| name | issue-fixer |
| description | Implement GitHub issues collaboratively in open-source repositories with explicit approval gates, incremental delivery, atomic commits, and PR-ready validation. Use when working issue-by-issue with a human operator who decides scope and product direction. |
| argument-hint | Issue URL or description, target branch policy, and any non-negotiable constraints |
| user-invocable | true |
| disable-model-invocation | false |
Open Source Issue Implementation
Outcome
Produce a production-ready issue implementation with:
- Shared understanding of scope and constraints
- Operator-approved technical approach before coding
- Incremental, reviewable changes
- Clean commit history
- Verified build/lint/type/tests status
- PR-ready summary linked to the issue
When to Use
Use this skill when:
- Working on a single GitHub issue in an open-source repository
- A human operator must validate decisions before implementation advances
- Scope control and traceable collaboration matter more than speed
Do not use this skill when:
- Doing broad discovery without a concrete issue
- Running large autonomous refactors without operator checkpoints
Collaboration Contract
At all times:
- Propose -> operator decides -> implement
- Do not make product decisions alone
- Do not expand scope without explicit approval
- Prefer clarity over speed
- Ask concise clarification questions when ambiguous
Required Inputs
Collect or confirm:
- Issue link or full issue text
- Target base branch and contribution conventions
- Definition of done (tests, lint/type, docs, screenshots, changelog)

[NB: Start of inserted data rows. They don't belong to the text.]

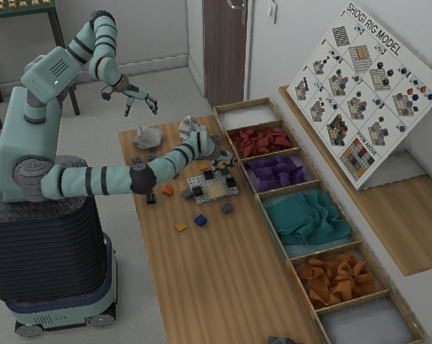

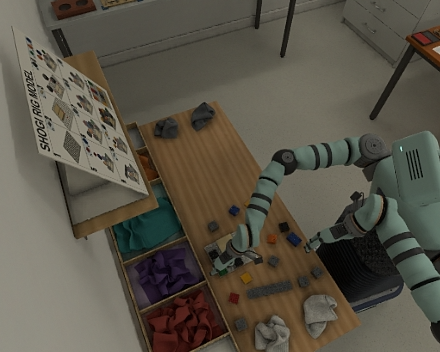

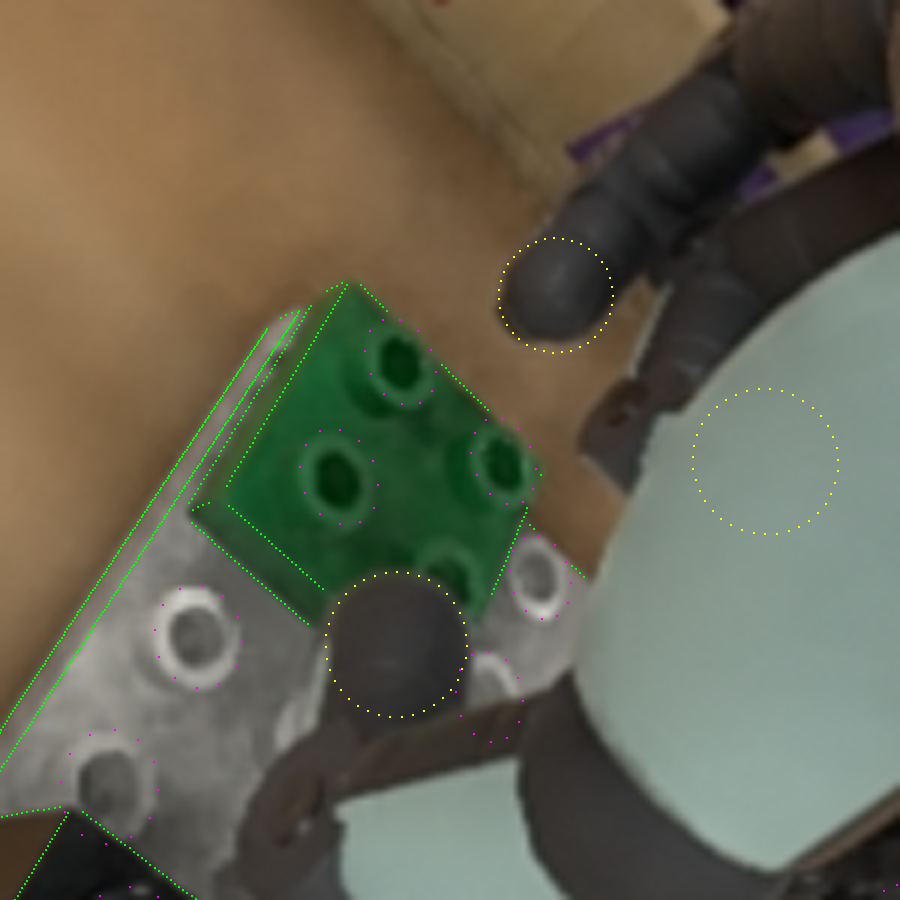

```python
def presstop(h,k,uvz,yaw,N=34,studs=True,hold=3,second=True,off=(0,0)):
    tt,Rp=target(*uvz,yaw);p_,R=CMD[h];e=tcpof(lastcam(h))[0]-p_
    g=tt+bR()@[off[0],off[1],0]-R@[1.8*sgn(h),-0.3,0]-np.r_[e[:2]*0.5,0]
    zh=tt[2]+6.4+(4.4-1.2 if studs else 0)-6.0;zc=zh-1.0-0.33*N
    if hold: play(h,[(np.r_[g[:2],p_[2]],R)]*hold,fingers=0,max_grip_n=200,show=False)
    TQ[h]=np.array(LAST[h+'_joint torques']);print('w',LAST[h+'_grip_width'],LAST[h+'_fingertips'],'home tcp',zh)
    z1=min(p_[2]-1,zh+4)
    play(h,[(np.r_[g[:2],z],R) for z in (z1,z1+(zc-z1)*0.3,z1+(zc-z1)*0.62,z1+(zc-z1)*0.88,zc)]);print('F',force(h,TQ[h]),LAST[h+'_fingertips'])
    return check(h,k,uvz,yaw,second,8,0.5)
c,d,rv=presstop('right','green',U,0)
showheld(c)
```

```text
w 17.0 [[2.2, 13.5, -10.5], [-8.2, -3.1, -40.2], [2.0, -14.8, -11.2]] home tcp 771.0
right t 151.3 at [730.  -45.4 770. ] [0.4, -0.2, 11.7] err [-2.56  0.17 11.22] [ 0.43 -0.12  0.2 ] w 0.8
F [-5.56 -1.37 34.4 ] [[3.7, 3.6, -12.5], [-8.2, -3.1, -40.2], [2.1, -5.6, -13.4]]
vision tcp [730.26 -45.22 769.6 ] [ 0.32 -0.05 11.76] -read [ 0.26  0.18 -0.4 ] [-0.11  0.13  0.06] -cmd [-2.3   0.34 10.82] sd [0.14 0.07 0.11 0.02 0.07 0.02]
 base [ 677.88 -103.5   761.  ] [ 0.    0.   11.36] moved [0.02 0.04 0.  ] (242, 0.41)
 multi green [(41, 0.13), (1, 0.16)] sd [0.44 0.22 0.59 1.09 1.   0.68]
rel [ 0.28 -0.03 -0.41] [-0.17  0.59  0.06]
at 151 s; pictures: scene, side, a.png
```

- Constraints (backward compatibility, performance, API stability)
Procedure
1. Repository Sync
Run and report results:
git checkout main
git pull origin main
git fetch --all
git status
Validation checks:
- Working tree is clean (or operator explicitly approves proceeding with local changes)
main is current
- No unresolved conflicts
If validation fails:
- Stop and ask the operator how to proceed before editing code
2. Issue Analysis (No Coding)
Deliver a concise analysis containing:
- 2-3 sentence summary
- Goal
- In-scope items
- Out-of-scope items
- Constraints
- Edge cases
- Open questions
Decision gate:
- Wait for operator validation before moving forward
3. Solution Proposal (No Coding)
Propose implementation details:
- Technical approach
- Impacted files/modules
- Data flow (if relevant)
- Risks and trade-offs
- Test strategy
Decision gate:
- Wait for explicit operator approval before coding
4. Branch Creation
Create a branch only after proposal approval:
- Choose one prefix:
feat/, fix/, refactor/, or chore/
- Create branch:
git checkout -b <prefix><short-description>
5. Implementation Loop (Incremental)
For each iteration:
- Explain the next small step
- Implement that step
- Report what changed and why
- Ask for operator validation
Suggested iteration order:
- Setup/refactor prerequisites
- Core functionality
- Edge cases and error handling
- Cleanup and documentation
Rules:
- Keep diffs focused and reviewable
- Avoid unrelated file churn
- Halt when requirements become ambiguous
6. Atomic Commits
Commit each logical unit separately using conventional commits, for example:
feat: add overlay support
fix: handle empty queue payload
Commit quality checks:
- One logical change per commit
- Message reflects actual change
- No debug artifacts
7. Validation Before PR
Run or confirm:
- Build succeeds
- Lint/type checks pass
- Tests pass (or clearly state missing tests and rationale)
- No debug code, temporary logging, or dead code remains
If checks fail:
- Fix failures or escalate with a concise blocker report
8. Sync Before Push
Before opening PR:
git fetch origin
git rebase origin/main
If conflicts appear:
- Resolve cleanly
- Re-run validation checks
- Summarize conflict decisions for operator visibility
9. Pull Request Preparation
Create a structured PR description containing:
- Problem summary
- Solution summary
- Key implementation details
- Validation evidence (build/lint/type/tests)
- Visuals/screenshots when relevant
- Linked issue
10. Post-Merge Cleanup
After merge confirmation:
git branch -d <branch>
git push origin --delete <branch>
Completion Criteria
This skill is complete when:
- Issue scope is implemented as approved
- Operator accepted each decision gate
- Validation checks are green (or exceptions documented and accepted)
- PR is ready or merged with cleanup completed
Message Format (Recommended)
For each operator-facing update, use:
- Intent
- Action taken
- Result
- Decision needed
Keep updates concise and structured.